White granulated sugar is the best sweetener to use in hummingbird feeders. A ratio of 1 part sugar to 4 parts water, or 25% concentration, is a common recipe, although hummingbirds will defend feeders more aggressively when sugar content is at 35%, indicating preference for nectar with higher sweetness and sugar content. Organic and "raw" sugars contain iron, which can be harmful, and brown sugar agave syrup, molasses and artificial sweeteners also should not be used. Honey is made by bees from the nectar of flowers, but it is not good to use in feeders because when it is diluted with water, microorganisms easily grow in it, causing it to spoil rapidly.
Red food dye was once thought to be a favorable ingredient for homemade solutions, but it is unnecessary, and there is no point in adding it to the nectar. Some people speculate red dye could be bad for the birds, although this claim has not received scientific attention. Commercial products sold as "instant nectar" or "hummingbird food" may also contain preservatives and/or artificial flavors as well as dyes, and are not necessary, although the long-term effects of these additives on hummingbirds have not been systematically studied. Although some commercial products contain small amounts of nutritional additives, hummingbirds obtain all necessary nutrients from the insects they eat, rendering added nutrients unnecessary.
Other animals also visit hummingbird feeders. Bees, wasps, and ants are attracted to the sugar-water and may crawl into the feeder, where they may become trapped and drown. Orioles, woodpeckers, bananaquits, raccoons and other larger animals are known to drink from hummingbird feeders, sometimes tipping them and draining the liquid. In the southwestern United States, two species of nectar-drinking bats visit hummingbird feeders to supplement their natural diet of nectar and pollen from saguaro cacti and agaves.

Visual cues of foraging

Hummingbirds have exceptional visual acuity providing them with discrimination of food sources while foraging. Although it is commonly believed that hummingbirds are attracted to color while seeking food, such as red flowers or artificial feeders, experiments indicate that location and flower nectar quality are the most important "beacons" for foraging. Hummingbirds depended little on visual cues of flower color to beacon to nectar-rich locations, but rather they used surrounding landmarks to find the nectar reward.
In at least one hummingbird species - the green-backed firecrown - flower colors preferred are in the red-green wavelength for the bird's visual system, providing a higher contrast than for other flower colors. Further, the crown plumage of firecrown males is highly iridescent in the red wavelength range, possibly providing a competitive advantage of dominance when foraging among other hummingbird species with less colorful plumage. The ability to discriminate colors of flowers and plumage is enabled by a visual system having four single cone cells and a double cone screened by photoreceptor oil droplets which enhance color discrimination.

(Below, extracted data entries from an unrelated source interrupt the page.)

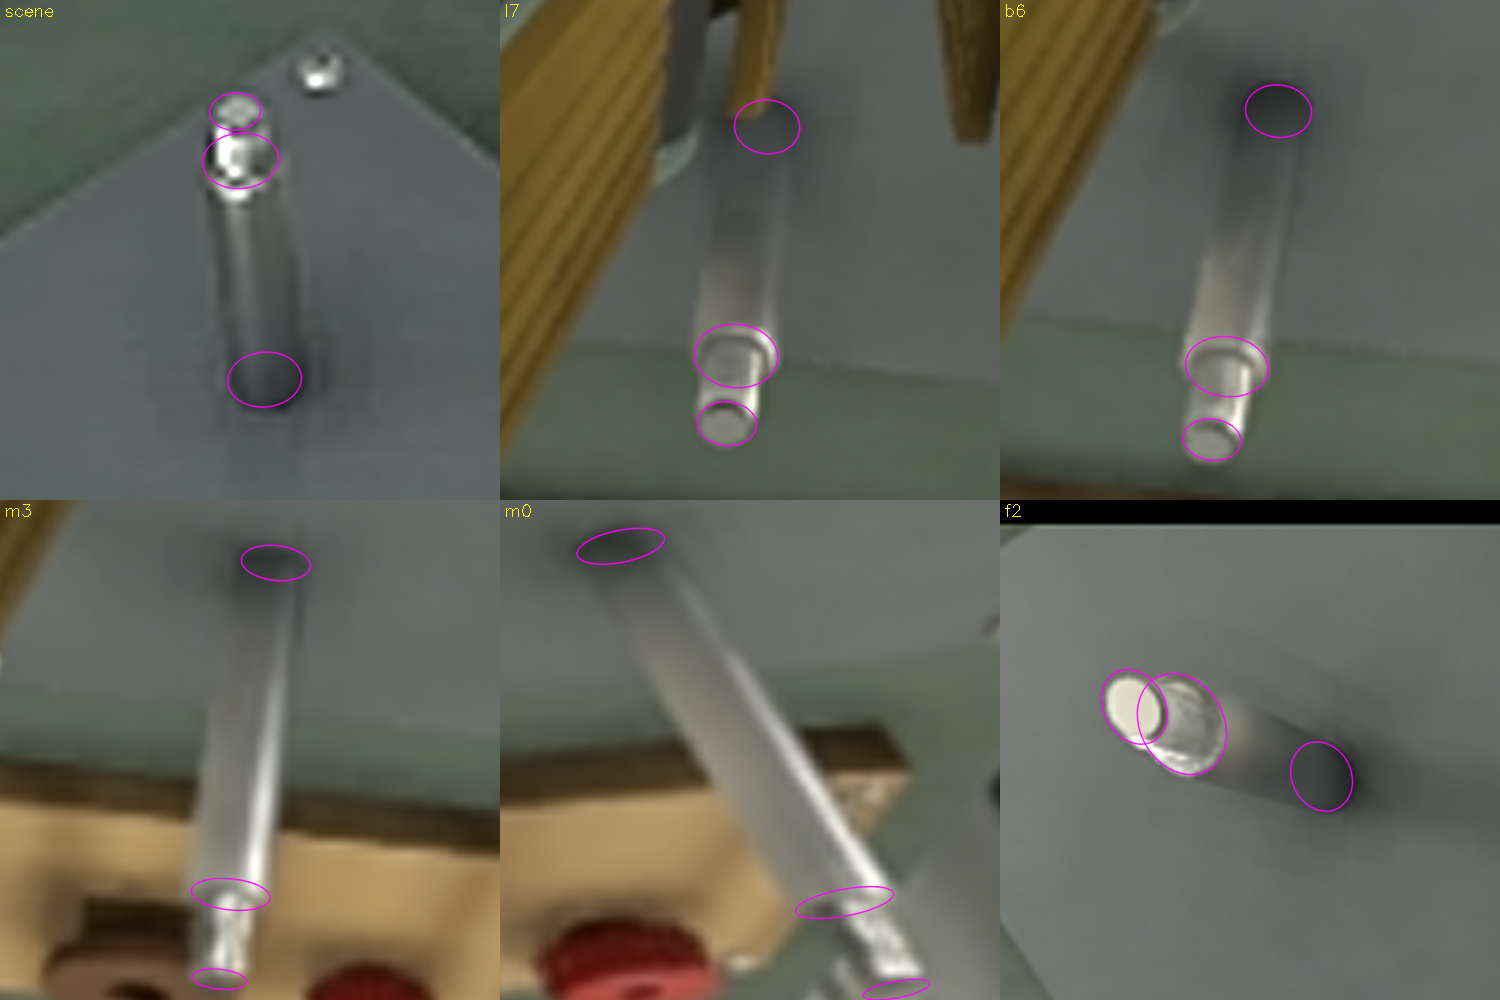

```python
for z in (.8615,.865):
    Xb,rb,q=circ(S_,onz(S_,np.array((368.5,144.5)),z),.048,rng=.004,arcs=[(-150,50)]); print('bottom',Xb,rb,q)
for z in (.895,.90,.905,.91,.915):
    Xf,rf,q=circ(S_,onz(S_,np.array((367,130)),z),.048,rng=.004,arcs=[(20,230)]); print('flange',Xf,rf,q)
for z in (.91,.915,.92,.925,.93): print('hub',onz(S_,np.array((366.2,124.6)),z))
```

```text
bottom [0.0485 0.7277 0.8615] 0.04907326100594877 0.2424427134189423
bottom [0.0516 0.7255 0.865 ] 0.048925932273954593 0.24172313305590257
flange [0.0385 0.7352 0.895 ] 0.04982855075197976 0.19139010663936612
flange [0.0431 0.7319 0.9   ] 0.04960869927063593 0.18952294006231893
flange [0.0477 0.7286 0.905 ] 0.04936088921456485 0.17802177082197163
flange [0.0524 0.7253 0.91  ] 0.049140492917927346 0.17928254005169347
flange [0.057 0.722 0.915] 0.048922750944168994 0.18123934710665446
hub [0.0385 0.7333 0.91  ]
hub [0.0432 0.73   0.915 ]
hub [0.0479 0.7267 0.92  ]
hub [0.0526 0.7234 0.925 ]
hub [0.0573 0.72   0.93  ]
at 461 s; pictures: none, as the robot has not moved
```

Superficially similar species

Some species of sunbirds of Africa, southern and southeastern Asia, and Australia resemble hummingbirds in appearance and behavior, as do perhaps also the honeyeaters of Australia and Pacific islands. These two groups, however, are not related to hummingbirds, as their resemblance is due to convergent evolution.
The hummingbird moth is often mistaken for a hummingbird.